FT-IR: Fourier transform infrared spectroscopy/ATR: attenuated total reflectance; DSC: differential scanning calorimetry; 1H-NMR: proton nuclear magnetic resonance; DLS: dynamic light scattering; FR-Raman: Raman spectroscopy with Fourier transform; XRD: X-ray diffraction; HPLC: high performance liquid chromatography; LCSM: laser confocal scanning microscopy; * recovery (%) = 100 [powder of the recovered complex (g)/(initial material (extract–β-cyclodextrin)) (g)]; ** inclusion efficiency (%) = 100 (measured extract content/theoretical extract content) usually with UV-Vis spectrophotometry at 451 nm. The mass ratio is indicated as the mass:mass proportion of carotenoid or carotenoid-rich extract to cyclodextrin.
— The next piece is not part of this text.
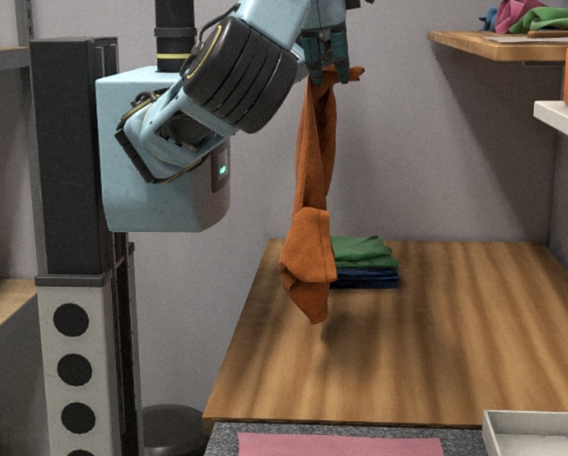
As shown in Table 4, the extract: cyclodextrin ratios vary between 1:2 and 1:10, except for one study [22] that uses excess cyclodextrin to ensure complete encapsulation. The ratio most commonly reported as optimal is 1:4, which offers the highest recoveries (mass of complex recovered/mass of initial material*100) and inclusion efficiencies (measured extract content/theoretical extract content *100, assessed by UV-vis spectrophotometry); likewise, Lobo et al. [2] reported that with lower ratios, it is possible to obtain the same pigmentation power as with higher ratios, suggesting to avoid excesses of cyclodextrin.

Recovery rates have a wide range of variation, from 40.79% ± 2.76% to 96.9%. When the reaction is performed with 2-hydroxypropyl-β-cyclodextrin using the ultrasound-assisted preparation methodology, recoveries from 90.75% ± 1.24 to 93.03% ± 1.99 were obtained. On the other hand, the inclusion efficiency reports have a range of variation between 37% and 81.87% ± 2.44%. [2], a recovery percentage of 40.79% ± 2.76% and 63% ± 4%, respectively, was obtained, and for the inclusion efficiencies of 52.95% ± 9.39% and 73% ± 8% were reported.
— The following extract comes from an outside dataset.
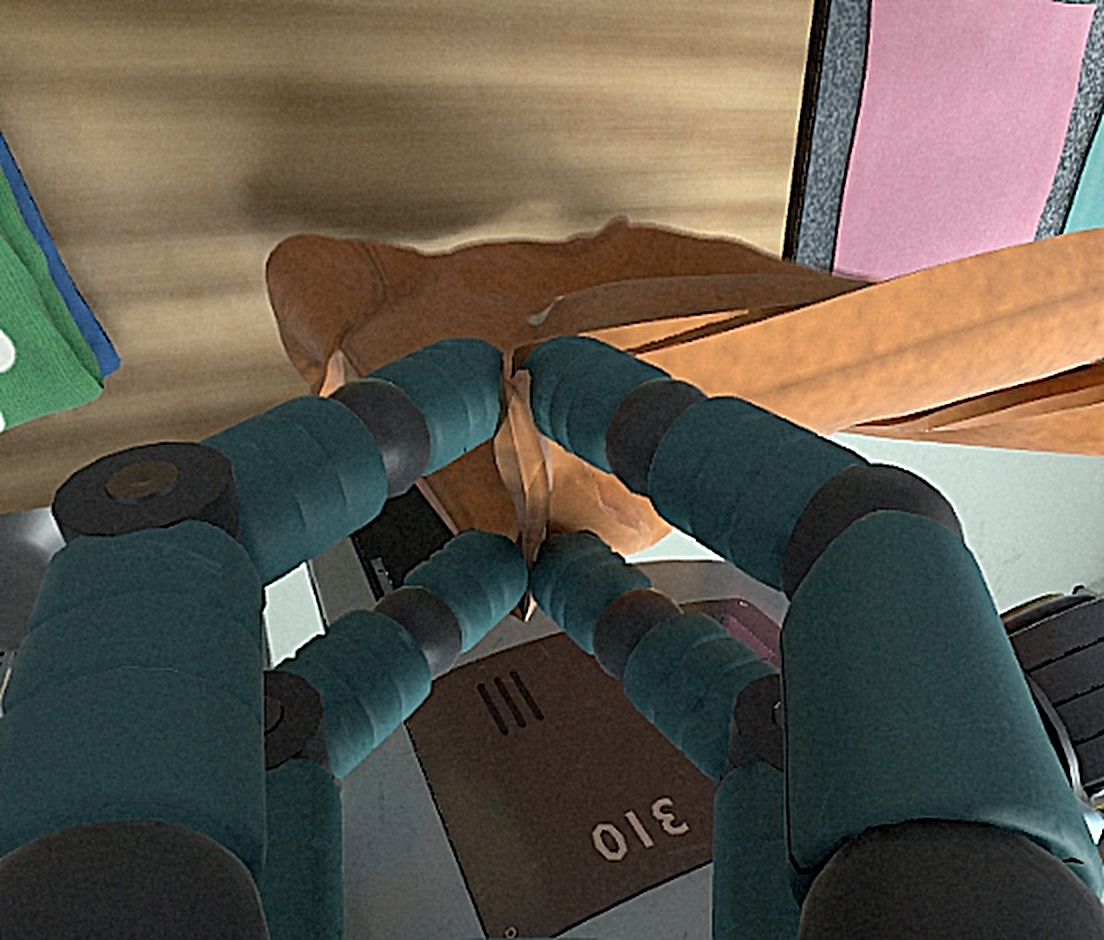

In addition to the characterization techniques previously described [2][4], the stability of the complexes has been evaluated by tristimulus colorimetry, using CIELAB space (L*, a* and b* coordinates), through the observation of the loss of color over time of the synthesized complexes: in the cases in which carotenoids were used, the authors reported an improvement in color stability over time. In addition, Lobo et al. [2], and De Oliveira et al. [22], confirmed an improvement in the solubility of the carotenoids used through the formation of inclusion complexes.

4. Conclusions

The encapsulation of carotenoids using cyclodextrin offer positive and promising results that are potentially applicable for obtaining novel coloring additives. Further research focused on the insights of the molecular and physicochemical characteristics of the complexes carotenoid, as well as on the efficiency, recovery, and mechanisms of losses during their formation, are of great scientific interest for their application in the industry of natural food additives, and functional ingredients.